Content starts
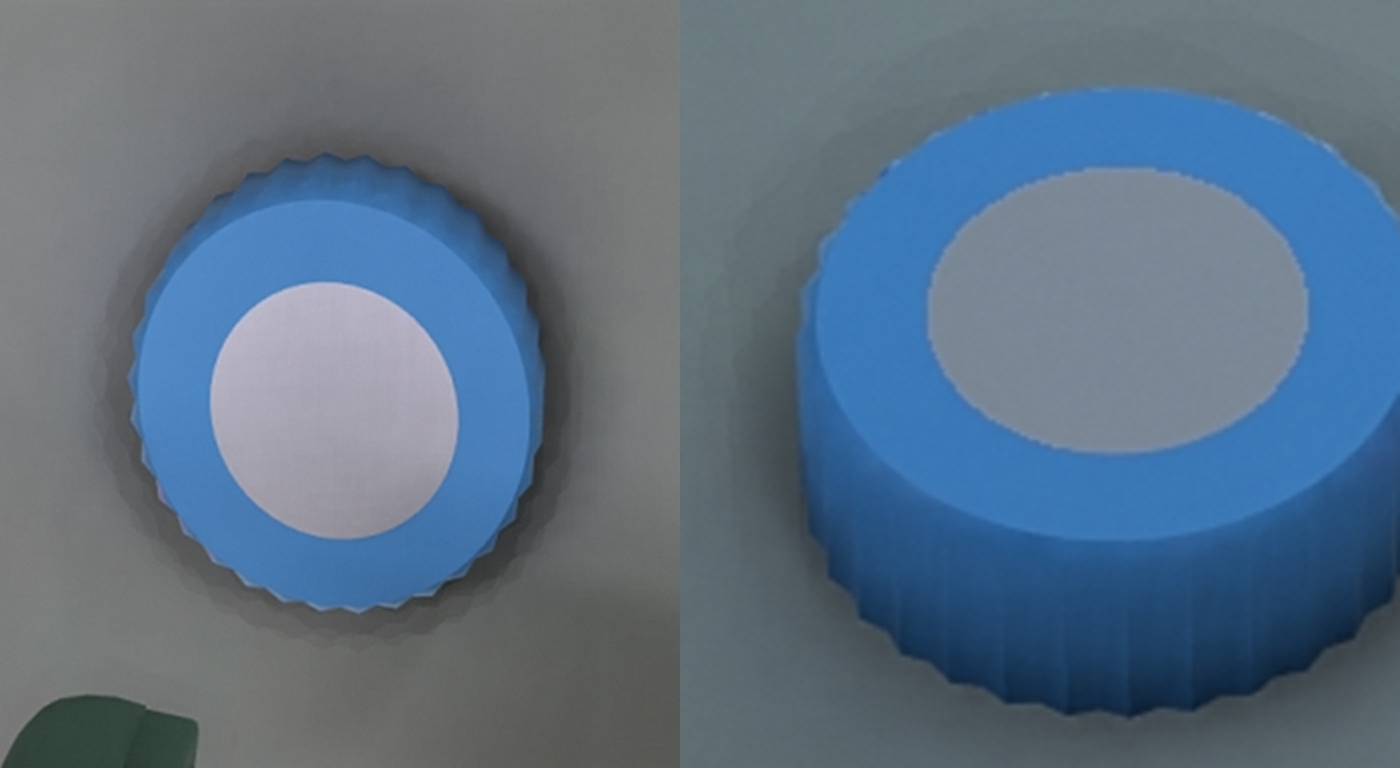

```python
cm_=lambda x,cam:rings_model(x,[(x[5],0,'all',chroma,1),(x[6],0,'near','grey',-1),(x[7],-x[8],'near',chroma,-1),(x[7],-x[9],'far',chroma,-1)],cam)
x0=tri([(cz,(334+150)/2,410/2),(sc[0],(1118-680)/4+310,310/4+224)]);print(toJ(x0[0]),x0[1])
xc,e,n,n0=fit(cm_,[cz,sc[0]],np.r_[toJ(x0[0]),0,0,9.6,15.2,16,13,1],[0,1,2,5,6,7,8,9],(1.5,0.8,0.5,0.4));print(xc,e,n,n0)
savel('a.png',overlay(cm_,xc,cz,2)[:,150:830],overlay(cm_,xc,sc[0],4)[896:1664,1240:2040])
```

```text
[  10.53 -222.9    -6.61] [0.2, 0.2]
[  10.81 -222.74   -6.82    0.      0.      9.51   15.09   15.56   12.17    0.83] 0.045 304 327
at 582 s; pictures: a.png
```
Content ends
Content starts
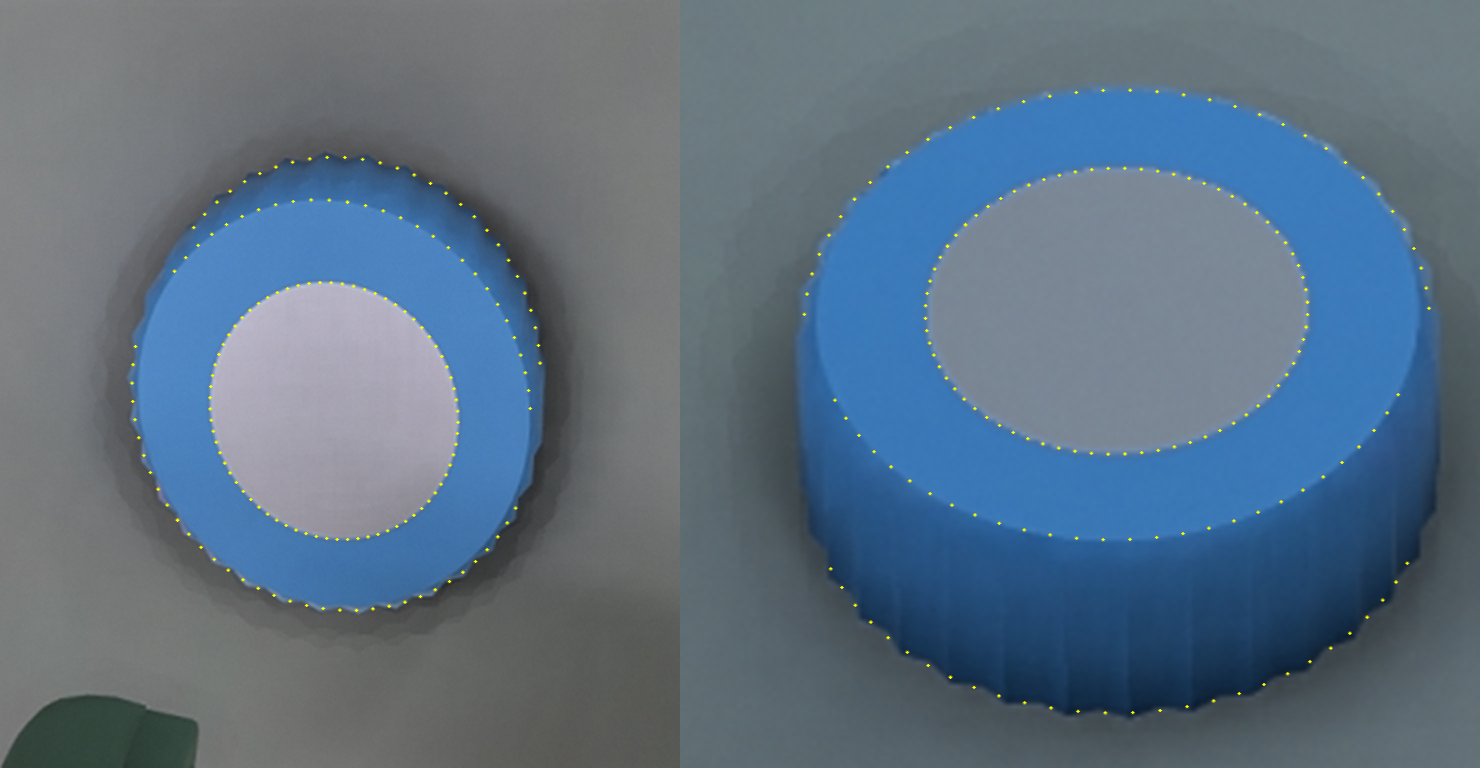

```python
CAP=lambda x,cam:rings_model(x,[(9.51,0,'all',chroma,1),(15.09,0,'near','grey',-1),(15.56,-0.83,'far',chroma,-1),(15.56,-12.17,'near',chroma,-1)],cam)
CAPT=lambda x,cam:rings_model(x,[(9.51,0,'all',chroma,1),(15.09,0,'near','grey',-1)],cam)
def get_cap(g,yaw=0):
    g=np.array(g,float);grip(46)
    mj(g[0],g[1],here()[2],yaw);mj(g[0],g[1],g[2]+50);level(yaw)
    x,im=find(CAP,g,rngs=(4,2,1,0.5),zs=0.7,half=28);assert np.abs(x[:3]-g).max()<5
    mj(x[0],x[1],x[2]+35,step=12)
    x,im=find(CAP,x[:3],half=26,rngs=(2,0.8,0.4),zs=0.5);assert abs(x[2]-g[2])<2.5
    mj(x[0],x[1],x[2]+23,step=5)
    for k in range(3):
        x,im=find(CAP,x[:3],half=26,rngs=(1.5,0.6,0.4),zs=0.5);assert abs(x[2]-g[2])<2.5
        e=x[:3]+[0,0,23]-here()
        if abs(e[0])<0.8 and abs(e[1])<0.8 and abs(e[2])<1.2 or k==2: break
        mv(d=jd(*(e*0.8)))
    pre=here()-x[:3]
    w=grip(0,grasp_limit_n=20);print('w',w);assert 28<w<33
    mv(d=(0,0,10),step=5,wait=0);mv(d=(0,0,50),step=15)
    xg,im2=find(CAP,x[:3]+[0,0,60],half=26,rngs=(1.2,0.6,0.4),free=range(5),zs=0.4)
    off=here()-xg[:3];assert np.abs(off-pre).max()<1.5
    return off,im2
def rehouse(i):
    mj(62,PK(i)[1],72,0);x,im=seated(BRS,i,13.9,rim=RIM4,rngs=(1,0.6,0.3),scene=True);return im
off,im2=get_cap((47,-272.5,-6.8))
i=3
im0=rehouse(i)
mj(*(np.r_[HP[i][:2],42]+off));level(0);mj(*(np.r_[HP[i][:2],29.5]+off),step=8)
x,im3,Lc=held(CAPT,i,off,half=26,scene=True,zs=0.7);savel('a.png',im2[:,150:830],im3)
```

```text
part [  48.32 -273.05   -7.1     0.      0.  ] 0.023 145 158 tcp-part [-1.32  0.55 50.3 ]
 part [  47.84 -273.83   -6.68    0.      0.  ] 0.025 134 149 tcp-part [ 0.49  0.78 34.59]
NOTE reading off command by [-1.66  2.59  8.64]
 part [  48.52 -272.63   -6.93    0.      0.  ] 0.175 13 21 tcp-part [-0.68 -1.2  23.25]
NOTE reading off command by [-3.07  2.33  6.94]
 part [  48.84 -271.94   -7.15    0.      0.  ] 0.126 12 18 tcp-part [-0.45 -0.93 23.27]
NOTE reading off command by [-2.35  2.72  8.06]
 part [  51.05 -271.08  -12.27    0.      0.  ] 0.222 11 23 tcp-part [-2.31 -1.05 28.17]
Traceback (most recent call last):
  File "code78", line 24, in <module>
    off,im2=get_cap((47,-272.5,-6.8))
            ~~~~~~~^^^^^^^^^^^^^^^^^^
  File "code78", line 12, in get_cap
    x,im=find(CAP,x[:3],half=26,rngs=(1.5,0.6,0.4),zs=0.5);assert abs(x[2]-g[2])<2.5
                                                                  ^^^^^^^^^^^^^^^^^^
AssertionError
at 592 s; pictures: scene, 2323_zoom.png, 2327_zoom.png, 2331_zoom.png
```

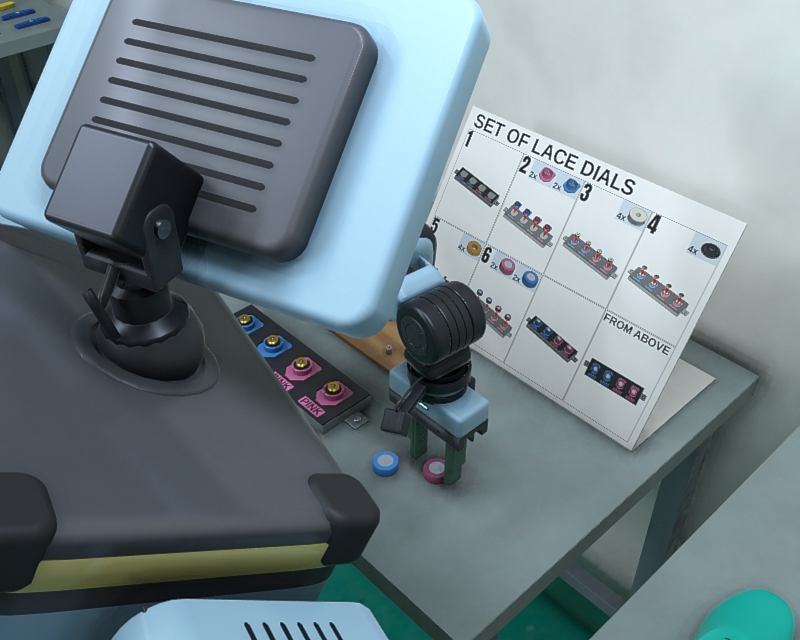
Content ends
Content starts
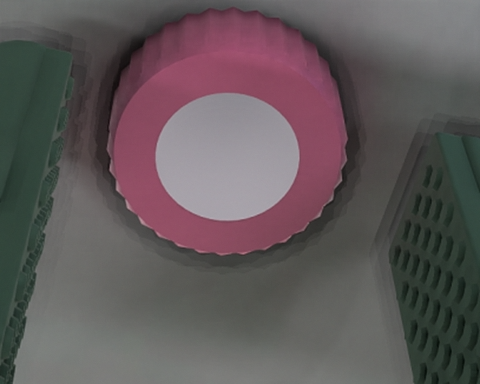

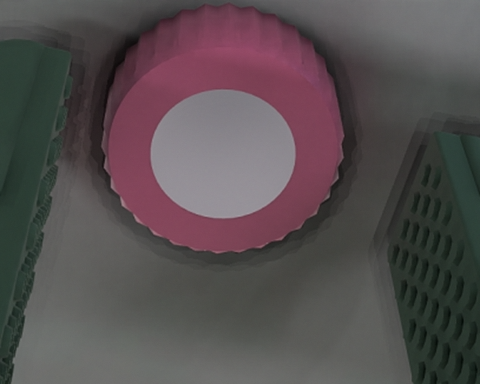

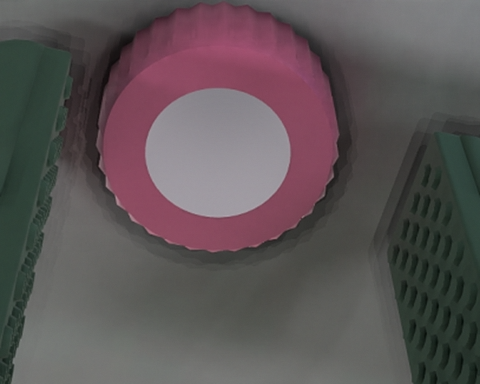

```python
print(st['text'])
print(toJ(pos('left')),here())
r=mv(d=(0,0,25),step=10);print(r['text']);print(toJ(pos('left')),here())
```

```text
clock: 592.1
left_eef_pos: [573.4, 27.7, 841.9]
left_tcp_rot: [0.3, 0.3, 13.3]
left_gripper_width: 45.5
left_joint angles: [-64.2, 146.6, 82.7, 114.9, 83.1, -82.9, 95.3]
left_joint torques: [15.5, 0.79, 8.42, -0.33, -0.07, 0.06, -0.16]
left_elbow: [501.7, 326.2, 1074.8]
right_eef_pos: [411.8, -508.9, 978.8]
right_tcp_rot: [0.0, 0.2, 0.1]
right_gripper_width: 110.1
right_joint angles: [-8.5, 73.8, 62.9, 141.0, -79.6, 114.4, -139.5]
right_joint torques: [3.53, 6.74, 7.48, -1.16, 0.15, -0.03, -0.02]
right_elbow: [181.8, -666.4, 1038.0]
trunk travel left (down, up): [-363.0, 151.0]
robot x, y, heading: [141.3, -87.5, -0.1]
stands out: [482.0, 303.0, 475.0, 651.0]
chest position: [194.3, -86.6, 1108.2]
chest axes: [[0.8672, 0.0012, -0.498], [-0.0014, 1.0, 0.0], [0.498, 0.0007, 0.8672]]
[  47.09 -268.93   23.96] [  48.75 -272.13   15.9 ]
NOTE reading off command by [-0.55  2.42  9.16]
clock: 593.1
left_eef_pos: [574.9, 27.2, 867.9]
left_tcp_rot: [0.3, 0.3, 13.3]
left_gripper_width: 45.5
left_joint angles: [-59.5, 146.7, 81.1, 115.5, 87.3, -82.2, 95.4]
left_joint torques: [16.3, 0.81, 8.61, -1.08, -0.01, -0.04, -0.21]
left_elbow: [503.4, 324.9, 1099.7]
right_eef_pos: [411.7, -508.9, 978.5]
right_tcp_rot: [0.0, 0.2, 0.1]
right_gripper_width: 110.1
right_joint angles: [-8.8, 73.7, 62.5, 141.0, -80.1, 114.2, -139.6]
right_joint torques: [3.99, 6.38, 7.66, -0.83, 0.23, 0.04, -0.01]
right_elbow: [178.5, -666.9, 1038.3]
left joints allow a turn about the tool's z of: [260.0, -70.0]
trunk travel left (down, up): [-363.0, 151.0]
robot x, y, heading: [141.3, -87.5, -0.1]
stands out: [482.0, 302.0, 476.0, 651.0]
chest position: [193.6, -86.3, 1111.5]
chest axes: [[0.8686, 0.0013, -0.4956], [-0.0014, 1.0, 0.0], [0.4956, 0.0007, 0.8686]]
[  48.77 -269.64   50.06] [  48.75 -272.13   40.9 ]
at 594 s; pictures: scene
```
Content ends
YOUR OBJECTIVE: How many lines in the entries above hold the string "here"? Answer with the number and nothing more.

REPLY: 6